What makes your school successful? Is it your innovative curriculum? A modern building and extensive grounds? The color-coded strategic plan?

While none of these pieces are bad, none of them are what makes a school successful. 

During a webinar last month, author Patrick Lencioni discussed how many of the teachings from his books (The 6 Types of Working Genius, The Five Dysfunctions of a Team, The Advantage…) can (and should) be applied to schools – including what truly makes any organization (or school) successful.

To explain, he used the terminology smart vs. healthy parts of schools. 

The “smart” part, he shared, includes things like curriculum, marketing, strategy, teaching methods, facilities, equipment. He argued, however, that while these things do matter, pretty much anyone can get pretty smart, so this is the easy part (and doesn’t truly lead to success – or else everyone would be there). 

The “healthy” part is more complicated as it involves minimal politics, minimal confusion, high morale, high productivity, and low turnover. 

The “healthy” pieces are much more complicated and challenging and altered and nuanced and require difficult conversations and hard decisions and risks. The “smart” part is so much easier and more comfortable, so we often rely on building up the “smart” part and push the “healthy” to the side.

And, yet, a key differentiator for an organization (or school, in this case) is how healthy you are. If you’re not healthy, you can’t tap into and maximize the smart part, no matter how smart.  

Why should a school care if a school is healthy? Lencioni posits that donor dollars and student numbers are the direct result of the health (or lack thereof) of a school. And for pretty much every head of school with whom I’ve had the conversation, donor dollars and student numbers are their top concern. 

So, if donor dollars and student numbers are our key outcomes, what are the inputs to get us there?

Lencioni four key steps:

1. Form and foster and cohesive leadership team

This seems self-evident, and, yet, so few schools put intentional effort and time into team cohesion. This goes beyond making sure you have the right people in place (that is, absolutely, an important first step). This involves a culture of emotional safety and feeling value. It involved communication and accountability. It involves a feeling of shared vision and personal contributions. 

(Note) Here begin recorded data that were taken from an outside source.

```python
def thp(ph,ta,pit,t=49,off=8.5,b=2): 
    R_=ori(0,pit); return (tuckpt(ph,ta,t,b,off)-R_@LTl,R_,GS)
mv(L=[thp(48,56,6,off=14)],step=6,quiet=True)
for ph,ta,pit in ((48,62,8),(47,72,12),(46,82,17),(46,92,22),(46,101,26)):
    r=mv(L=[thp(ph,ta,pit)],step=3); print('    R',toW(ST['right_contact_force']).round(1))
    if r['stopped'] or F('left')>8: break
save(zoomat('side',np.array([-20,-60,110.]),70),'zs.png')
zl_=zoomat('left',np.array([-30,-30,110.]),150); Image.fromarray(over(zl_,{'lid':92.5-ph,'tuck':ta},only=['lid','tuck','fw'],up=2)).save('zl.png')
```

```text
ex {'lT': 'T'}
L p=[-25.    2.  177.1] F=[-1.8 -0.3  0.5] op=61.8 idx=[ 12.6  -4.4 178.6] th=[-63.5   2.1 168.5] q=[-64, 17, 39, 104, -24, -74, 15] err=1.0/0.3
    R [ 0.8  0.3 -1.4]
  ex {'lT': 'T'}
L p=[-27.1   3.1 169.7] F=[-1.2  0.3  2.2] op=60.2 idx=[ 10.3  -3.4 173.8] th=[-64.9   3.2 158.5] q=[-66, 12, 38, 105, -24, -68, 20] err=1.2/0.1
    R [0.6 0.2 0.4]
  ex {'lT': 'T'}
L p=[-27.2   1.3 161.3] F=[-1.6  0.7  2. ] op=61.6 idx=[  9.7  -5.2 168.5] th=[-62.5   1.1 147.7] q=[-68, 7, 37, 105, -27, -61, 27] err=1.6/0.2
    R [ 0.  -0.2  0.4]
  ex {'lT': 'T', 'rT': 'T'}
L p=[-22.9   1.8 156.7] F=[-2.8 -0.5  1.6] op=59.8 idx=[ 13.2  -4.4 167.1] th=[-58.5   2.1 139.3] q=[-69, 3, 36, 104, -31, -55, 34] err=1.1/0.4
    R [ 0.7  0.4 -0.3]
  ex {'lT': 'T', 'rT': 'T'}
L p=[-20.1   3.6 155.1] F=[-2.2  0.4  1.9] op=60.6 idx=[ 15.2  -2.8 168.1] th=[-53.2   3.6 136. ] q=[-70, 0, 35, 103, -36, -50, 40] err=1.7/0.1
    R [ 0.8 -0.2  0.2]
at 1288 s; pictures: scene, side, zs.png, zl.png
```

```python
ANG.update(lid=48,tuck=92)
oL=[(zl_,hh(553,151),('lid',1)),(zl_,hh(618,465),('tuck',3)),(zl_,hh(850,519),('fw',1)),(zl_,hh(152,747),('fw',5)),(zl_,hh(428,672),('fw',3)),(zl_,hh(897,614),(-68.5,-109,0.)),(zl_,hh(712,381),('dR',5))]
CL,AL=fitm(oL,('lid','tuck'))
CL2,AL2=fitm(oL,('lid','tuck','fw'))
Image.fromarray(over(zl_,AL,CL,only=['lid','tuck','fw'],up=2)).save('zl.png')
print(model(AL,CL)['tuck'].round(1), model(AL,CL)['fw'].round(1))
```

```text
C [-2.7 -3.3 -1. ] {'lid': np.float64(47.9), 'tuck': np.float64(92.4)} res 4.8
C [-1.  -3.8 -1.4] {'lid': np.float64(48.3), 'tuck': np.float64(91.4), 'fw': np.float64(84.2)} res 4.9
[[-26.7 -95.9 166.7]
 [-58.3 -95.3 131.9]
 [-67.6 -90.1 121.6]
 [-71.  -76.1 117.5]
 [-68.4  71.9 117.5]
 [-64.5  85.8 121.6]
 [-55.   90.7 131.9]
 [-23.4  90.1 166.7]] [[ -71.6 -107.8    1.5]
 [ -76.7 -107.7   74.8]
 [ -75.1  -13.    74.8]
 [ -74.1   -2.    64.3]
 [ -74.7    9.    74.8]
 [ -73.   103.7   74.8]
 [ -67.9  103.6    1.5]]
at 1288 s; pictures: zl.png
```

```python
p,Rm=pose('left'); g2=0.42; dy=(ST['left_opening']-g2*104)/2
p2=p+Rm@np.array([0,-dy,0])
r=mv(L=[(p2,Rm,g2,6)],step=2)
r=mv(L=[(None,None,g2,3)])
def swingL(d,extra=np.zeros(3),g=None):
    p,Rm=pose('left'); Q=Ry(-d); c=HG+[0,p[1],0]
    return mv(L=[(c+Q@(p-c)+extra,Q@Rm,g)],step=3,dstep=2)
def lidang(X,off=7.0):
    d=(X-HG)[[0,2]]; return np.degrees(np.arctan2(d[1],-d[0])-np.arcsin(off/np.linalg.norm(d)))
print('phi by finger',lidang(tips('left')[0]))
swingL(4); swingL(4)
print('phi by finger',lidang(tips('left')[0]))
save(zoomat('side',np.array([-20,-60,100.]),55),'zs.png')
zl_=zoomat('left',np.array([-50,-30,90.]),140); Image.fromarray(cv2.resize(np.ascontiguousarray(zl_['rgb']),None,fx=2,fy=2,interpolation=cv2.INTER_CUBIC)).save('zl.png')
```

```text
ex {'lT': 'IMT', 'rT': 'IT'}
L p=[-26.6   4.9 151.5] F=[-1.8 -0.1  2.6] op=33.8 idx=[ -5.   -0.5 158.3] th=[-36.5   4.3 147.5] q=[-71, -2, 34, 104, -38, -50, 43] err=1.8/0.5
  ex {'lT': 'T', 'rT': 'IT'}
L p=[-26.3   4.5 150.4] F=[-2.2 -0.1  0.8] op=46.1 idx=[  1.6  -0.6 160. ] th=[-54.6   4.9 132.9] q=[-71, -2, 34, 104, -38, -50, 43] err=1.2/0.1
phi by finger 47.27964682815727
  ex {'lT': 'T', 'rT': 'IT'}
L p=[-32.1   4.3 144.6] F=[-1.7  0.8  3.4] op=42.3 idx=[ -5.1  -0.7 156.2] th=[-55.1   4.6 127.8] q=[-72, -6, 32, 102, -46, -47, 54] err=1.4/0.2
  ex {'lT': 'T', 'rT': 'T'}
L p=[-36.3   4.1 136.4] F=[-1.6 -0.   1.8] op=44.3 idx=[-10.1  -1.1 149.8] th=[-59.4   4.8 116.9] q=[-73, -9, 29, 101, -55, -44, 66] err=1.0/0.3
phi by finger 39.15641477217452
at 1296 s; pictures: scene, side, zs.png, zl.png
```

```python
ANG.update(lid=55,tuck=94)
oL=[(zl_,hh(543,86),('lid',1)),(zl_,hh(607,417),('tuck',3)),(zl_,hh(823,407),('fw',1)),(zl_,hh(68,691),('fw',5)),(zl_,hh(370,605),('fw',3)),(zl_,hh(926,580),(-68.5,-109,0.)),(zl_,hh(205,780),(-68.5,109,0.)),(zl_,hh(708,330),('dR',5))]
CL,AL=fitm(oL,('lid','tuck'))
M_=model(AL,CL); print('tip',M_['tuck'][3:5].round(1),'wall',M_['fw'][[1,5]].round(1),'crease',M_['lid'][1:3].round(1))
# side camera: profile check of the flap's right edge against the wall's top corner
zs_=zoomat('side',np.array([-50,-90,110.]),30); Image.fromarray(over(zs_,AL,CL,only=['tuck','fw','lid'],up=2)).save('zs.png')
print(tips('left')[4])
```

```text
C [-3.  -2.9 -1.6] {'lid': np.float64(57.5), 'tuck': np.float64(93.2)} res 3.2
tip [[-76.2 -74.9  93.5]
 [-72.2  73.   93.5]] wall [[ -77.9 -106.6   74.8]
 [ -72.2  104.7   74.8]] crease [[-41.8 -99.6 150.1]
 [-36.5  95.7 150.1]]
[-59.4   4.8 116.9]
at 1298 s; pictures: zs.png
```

2. Ensure and maintain clarity among team members

So many team members don’t even have clarity about their own job descriptions and roles, muchless the bigger picture, so common beliefs and language around the following questions can be really helpful:

  • Why do we (as an organization) exist?

  • How do we behave?

  • What business are we really in?

  • What’s our strategy for being different?

  • What’s the most important thing we’re doing in the next six months?

  • Who needs to do what in order to make that happen? 

  • What support do we need to make it happen?

3. Over communicate (especially anything related the questions above)

So many major challenges start by a simple lack of communication or a miscommunication. Prevent that by over communicating. No, this isn’t synonymous with “have a lot of meetings.” It means considering what different stakeholders need to know and what the best way is to make sure they know it is. It means reiterating important information and answering questions that might seem silly, but lead to clarity. It means being very explicit and transparent. 

4. Establish and execute a structure and protocols to reinforce

All of this is iterative and just be “done” once and forgotten. Team change. Priorities change. Needs change. Determine a system for evaluating different pieces of your “healthy” structure and be open to pivoting. The goal here isn’t to have team meetings. The goal here is to create that healthy system (and that may or may not involve team meetings). 

This all takes time, yes. And, Lencioni argues, we don’t have the luxury to not spend the time doing this, positing that when a school defines things, does them well, and communicates clearly, people will come to you.

When clients come to me, they often have something “smart” in mind – a new curriculum or a project or a specific type of professional development. And I always turn our focus to the “healthy,” considering what is the real problem we’re trying to solve (not just the answer we think will solve it) and what is really the most effective and efficient way to solve it (not just the simplest). 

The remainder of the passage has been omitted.